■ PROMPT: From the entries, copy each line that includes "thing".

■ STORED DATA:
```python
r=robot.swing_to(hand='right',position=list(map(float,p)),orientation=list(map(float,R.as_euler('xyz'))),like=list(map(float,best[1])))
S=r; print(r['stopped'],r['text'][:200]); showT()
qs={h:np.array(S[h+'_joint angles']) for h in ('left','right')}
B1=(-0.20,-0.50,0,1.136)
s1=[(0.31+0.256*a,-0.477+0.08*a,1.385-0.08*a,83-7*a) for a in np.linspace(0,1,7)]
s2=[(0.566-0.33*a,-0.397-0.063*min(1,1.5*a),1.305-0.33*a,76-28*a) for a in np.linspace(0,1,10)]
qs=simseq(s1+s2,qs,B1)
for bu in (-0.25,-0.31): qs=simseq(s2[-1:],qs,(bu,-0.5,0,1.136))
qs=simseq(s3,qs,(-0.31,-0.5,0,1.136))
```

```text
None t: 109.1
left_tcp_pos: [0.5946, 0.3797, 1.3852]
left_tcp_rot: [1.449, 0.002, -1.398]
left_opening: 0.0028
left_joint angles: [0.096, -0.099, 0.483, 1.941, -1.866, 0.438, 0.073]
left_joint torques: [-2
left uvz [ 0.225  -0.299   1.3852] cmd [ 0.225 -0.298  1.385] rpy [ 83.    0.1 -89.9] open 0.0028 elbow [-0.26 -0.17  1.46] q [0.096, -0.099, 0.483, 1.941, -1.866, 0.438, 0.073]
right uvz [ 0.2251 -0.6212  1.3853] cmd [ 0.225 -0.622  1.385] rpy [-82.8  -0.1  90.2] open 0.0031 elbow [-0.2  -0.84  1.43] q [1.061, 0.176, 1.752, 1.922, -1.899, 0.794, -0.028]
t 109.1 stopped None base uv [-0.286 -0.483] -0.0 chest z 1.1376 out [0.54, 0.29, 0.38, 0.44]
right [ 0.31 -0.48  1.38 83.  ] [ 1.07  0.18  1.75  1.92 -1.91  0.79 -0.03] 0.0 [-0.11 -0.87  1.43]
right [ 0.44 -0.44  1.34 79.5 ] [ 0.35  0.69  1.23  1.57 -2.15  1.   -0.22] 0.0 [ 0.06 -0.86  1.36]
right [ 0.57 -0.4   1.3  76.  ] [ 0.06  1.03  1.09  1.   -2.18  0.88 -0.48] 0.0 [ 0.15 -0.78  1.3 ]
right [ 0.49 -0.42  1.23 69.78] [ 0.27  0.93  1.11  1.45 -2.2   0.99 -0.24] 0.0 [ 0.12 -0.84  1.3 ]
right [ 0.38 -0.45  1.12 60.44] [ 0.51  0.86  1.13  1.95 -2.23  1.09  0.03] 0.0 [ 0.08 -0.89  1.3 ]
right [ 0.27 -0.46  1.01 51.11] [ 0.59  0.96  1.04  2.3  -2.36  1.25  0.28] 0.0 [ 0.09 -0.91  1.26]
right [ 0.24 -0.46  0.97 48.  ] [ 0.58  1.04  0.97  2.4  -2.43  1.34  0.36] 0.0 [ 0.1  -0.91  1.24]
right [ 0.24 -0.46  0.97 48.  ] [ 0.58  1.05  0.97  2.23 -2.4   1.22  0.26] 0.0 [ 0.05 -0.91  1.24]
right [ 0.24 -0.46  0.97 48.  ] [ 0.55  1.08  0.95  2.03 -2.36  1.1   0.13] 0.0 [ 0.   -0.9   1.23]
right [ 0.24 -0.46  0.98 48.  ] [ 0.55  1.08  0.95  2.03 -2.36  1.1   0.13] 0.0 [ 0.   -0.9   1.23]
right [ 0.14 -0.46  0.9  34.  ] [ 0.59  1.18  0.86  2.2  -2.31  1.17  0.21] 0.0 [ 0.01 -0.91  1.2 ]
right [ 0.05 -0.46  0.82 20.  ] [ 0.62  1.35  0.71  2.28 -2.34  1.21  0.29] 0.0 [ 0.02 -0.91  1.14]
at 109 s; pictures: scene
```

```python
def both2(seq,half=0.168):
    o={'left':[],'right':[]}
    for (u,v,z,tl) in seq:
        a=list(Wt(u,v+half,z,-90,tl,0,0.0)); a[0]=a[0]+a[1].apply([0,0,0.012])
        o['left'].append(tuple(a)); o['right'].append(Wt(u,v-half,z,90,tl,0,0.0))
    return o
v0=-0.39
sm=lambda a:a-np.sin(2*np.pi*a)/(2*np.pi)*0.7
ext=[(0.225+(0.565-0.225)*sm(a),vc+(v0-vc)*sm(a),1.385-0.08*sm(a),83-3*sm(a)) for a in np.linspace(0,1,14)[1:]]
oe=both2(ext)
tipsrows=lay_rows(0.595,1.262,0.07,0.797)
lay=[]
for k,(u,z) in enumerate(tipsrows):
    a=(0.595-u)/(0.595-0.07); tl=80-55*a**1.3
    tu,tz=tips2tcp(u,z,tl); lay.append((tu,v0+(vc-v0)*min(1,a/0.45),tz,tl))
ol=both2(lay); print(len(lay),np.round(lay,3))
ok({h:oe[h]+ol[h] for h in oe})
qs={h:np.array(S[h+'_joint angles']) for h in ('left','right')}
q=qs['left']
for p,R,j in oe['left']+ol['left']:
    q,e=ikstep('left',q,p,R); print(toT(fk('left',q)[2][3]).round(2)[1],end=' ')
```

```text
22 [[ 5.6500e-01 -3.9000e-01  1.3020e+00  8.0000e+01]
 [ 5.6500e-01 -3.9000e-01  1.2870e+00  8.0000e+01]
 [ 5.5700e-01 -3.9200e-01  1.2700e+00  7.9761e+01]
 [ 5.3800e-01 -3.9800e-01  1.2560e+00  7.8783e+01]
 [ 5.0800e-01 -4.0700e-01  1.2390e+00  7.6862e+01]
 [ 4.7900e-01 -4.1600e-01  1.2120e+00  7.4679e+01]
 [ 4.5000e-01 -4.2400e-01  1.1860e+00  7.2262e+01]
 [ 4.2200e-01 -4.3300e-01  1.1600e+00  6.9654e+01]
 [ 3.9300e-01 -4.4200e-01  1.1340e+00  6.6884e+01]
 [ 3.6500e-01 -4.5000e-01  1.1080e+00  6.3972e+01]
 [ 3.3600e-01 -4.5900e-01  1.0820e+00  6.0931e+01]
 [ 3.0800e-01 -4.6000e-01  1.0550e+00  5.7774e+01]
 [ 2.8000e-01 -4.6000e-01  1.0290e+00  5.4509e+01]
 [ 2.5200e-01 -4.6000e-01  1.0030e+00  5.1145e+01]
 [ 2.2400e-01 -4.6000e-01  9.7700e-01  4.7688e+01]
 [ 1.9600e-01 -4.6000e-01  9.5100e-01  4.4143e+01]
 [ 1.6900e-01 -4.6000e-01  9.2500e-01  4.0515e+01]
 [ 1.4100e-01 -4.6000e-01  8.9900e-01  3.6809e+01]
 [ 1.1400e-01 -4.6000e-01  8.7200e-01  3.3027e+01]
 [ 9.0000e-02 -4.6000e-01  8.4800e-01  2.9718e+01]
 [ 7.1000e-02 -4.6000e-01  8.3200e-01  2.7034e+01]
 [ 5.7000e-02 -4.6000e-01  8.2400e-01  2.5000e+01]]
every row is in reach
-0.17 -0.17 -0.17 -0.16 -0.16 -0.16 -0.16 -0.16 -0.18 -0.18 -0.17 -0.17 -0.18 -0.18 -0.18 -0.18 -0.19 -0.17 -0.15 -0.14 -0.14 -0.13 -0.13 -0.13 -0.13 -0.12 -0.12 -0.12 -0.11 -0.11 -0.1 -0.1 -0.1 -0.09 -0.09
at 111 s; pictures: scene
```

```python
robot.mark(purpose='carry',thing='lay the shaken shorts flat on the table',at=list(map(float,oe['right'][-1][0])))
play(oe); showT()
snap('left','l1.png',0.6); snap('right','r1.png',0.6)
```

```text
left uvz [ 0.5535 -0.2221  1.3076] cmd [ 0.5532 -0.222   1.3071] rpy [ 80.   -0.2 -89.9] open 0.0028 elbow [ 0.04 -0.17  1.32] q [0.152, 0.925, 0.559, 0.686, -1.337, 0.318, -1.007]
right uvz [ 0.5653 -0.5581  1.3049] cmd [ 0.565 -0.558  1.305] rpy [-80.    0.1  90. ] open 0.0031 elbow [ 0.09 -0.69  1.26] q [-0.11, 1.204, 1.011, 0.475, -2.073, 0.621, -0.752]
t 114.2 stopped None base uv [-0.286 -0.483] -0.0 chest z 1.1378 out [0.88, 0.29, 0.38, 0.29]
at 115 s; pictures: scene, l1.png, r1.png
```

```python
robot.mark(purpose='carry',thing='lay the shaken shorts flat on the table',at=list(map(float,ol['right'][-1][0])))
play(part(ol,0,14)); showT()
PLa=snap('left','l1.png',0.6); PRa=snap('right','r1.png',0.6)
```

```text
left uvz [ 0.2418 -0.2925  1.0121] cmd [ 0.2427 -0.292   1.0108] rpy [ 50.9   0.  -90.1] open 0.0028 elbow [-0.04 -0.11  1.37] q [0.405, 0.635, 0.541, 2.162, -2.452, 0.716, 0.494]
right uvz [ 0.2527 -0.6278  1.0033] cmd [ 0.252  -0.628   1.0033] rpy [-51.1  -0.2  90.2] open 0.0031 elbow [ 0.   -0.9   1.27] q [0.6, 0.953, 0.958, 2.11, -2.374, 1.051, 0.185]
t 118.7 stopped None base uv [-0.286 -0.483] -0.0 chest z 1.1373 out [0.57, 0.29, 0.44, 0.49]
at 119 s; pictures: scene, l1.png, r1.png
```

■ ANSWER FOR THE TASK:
robot.mark(purpose='carry',thing='lay the shaken shorts flat on the table',at=list(map(float,oe['right'][-1][0])))
robot.mark(purpose='carry',thing='lay the shaken shorts flat on the table',at=list(map(float,ol['right'][-1][0])))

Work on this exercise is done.